ラグビーリパブリック

慶大戦で今季初先発へ。明大・齊藤誉哉が途中出場の筑波大戦で落ち着いていたわけ。

2020.10.30

慶大戦へ向け練習する明大の齊藤誉哉(撮影:向 風見也)


 10月18日、埼玉・熊谷ラグビー場。関東大学対抗戦Aの第3節があった。

 開幕3連勝を狙っていた明大は、1勝1敗の筑波大の接点の圧力に苦しめられた。序盤は防御の連携ミスを好ランナーに突かれるなどし、接戦を演じていた。

 明大ベンチから2年の齊藤誉哉が飛び出したのは、19-12と7点リードで迎えた後半14分だ。

 ルーキーの池戸将太郎に代わって持ち場のSOに入るや、「(流れのできた)後半に入ったからというのもありますが、まとまった考えでオーガナイズできた」。味方の好守でつかんだ自陣でのペナルティキックから、長距離砲を放つ。左右に目を配り、自軍の攻撃陣形を整える。

「(チームは)スペースにボールを運びたくて、強いFWを前に出したい。SOに求められているところは、FWとBKのオーガナイズ、スペースの共有、コミュニケーション、立ち位置の整理、アタックの指示…」

 落ち着いて、目と耳を活用してこそSOだと捉えていた。

 ノーサイド。33-17で開幕3連勝を飾る。田中澄憲監督には「安心して見ていられた」と評された。

「齊藤、よかったですね。去年、経験しているので、さすがだなと思いました」

 身長180センチ、体重89キロの元高校日本代表候補。群馬の桐生第一高時代には、同部史上初の全国大会出場を経験した。昨季は大学楕円球界のディフェンディングチャンピオンだった明大へ入るや、関東大学春季大会の日大戦で1軍デビューを飾った。

 ただし本人は、ルーキーイヤーを「あっという間に過ぎちゃいました」と総括する。パス、キック、ランでインパクトを示しながら、首脳陣には「オーガナイズ」の領域に課題があると諭されていた。

「わからないことも多く。射場大輔さん(昨季のインサイドCTB、現 NTTドコモ)、飯沼蓮さん(SH)に引っ張ってもらって自分の色をあまり出せずに終わった」

 秋の関東大学対抗戦では、7位に終わる青学大とのゲームで先発したのみ。SOの位置では、一昨季まで最後尾のFBにいた山沢京平が強靭さと鋭さを示していた。

 何より、齊藤が本当の意味で辛酸をなめたのはむしろチャンスをもらってからだったかもしれない。

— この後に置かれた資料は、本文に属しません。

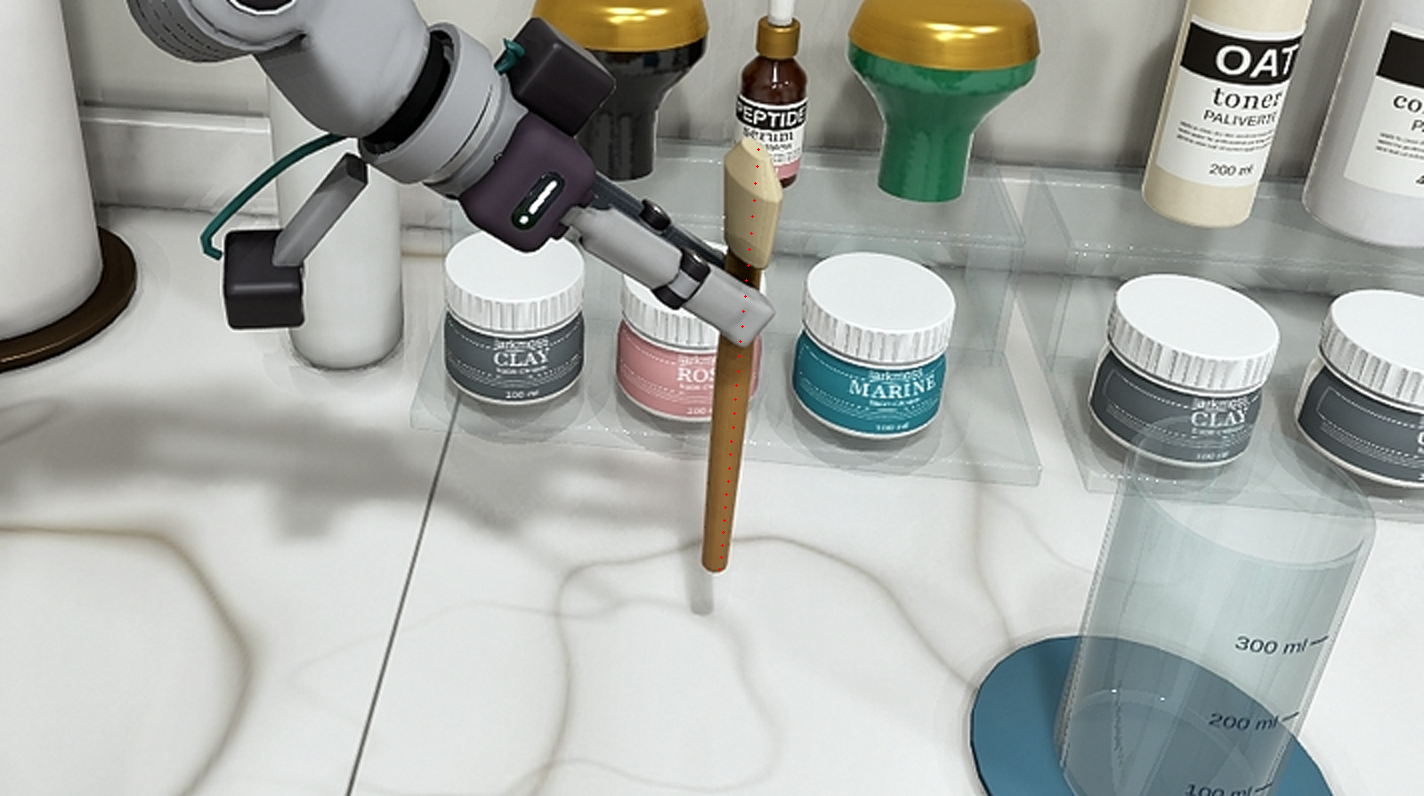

 チームが2季連続日本一を目指していた大学選手権の準々決勝で、故障の山沢に代わって正SOに入る。昨年12月21日の東京・秩父宮ラグビー場で齊藤を待っていたのは、想像以上の緊張と、関西学院大のミサイルのごとき防御だった。

「上がってくるディフェンスに対してパニックになって、どうしたらいいかわからずに試合中に(局面を)打開できなかった」

 結局、22-14と白星こそ挙げたが、当時のHOで主将の武井日向(現 リコー)は自軍の出来を「修正能力が甘かった」と振り返る。勝って兜の緒を締めよ、との雰囲気が漂った。

 準優勝に終わった同大会で、齊藤の出番はこれが最後となった。

 今年10月の筑波大戦後に田中監督が「去年、経験しているので…」と話したのは、関西学院大戦から大きな成長が見られたからだろう。

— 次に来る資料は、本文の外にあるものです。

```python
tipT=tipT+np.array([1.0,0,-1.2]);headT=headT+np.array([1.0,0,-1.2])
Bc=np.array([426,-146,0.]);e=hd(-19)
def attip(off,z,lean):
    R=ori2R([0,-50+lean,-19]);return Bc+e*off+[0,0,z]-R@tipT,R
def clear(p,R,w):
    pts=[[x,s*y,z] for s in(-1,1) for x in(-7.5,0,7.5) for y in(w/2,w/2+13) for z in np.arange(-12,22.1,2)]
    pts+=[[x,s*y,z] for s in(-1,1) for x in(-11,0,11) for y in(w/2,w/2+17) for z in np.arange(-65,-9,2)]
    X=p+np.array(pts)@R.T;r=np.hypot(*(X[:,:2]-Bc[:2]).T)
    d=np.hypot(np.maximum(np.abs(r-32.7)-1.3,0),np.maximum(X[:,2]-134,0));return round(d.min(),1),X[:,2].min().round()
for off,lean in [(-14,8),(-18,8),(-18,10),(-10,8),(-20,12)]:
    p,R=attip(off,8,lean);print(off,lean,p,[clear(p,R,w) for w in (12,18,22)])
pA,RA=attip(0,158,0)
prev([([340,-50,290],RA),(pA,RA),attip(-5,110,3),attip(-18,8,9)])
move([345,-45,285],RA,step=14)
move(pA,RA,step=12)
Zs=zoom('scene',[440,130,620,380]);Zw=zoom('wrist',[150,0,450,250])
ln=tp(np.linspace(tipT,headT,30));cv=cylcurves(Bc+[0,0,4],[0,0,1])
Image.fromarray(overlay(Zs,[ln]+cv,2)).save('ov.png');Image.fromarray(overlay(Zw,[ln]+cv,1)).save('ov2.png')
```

 本人も「(関西学院大戦では)むちゃくちゃ、緊張しました。それもあって(筑波大戦では)落ち着いて、いろんな状況を読めた」と話すのだが、そう安堵する前にはもうひとつ、ハードルに出くわしていた。

 8月下旬の部内戦で「パフォーマンスがよくなくて」。副将となった山沢の故障療養が長引くなか、9月の他校との実戦形式練習、10月4日開幕の対抗戦では東海大相模高卒の池戸に先発SOの座を譲っていた。新人から背番号10を取り返さなくてはならなかったのだ。

「悔しかったですね」

 齊藤はつぶやく。

「京平さんが抜けてチャンスが巡ってくるのは、昨季のシーズンオフくらいからわかっていたので…。出遅れたのは見ていてめちゃくちゃ悔しかったです」

 大抜擢に応える池戸を「うまいですよね。スキルフルで。去年僕があの立場で出ていたら、ああいうパフォーマンスはできない」と認めながら、欠場中は「将太郎をどう見たかというより、あの場所に自分がいたらどうするかという視点で見ていました」。コンディションの良かった頃の山沢、昨季まで早大の司令塔だった岸岡智樹(現 クボタ)の試合映像をチェック。「あの場所に自分がいたらどうするか」の詳細を詰めた。

「いい人のプレーをまねするところから始めました」

 そう。筑波大戦で落ち着いて戦えたのは、昨季の関西学院大戦で落ち着いて戦う重要性を再確認し、今季の雌伏期間に名手の落ち着きぶりを追体験しようとしたからだ。

「今年は、いろいろな視点を持ってゲームに臨んでいる感じです」

 11月1日、東京・秩父宮ラグビー場における慶大との第4節で、今季初めてのスタメン出場を果たす。メンバー発表前の練習時、こう述べていた。

「先週(筑波大戦に)出て、今週(慶大戦に)出られるかもしれなくても、その次の週はどうなるかわからない。一週間、一週間、自分のやることだけをやる。一試合、一試合全力を出して、チームをまとめる。いいパフォーマンスをすれば次の週につながる」

 山沢の復帰後も正司令塔であり続けるのが理想だ。地に足をつけ、堂々とタクトを振る。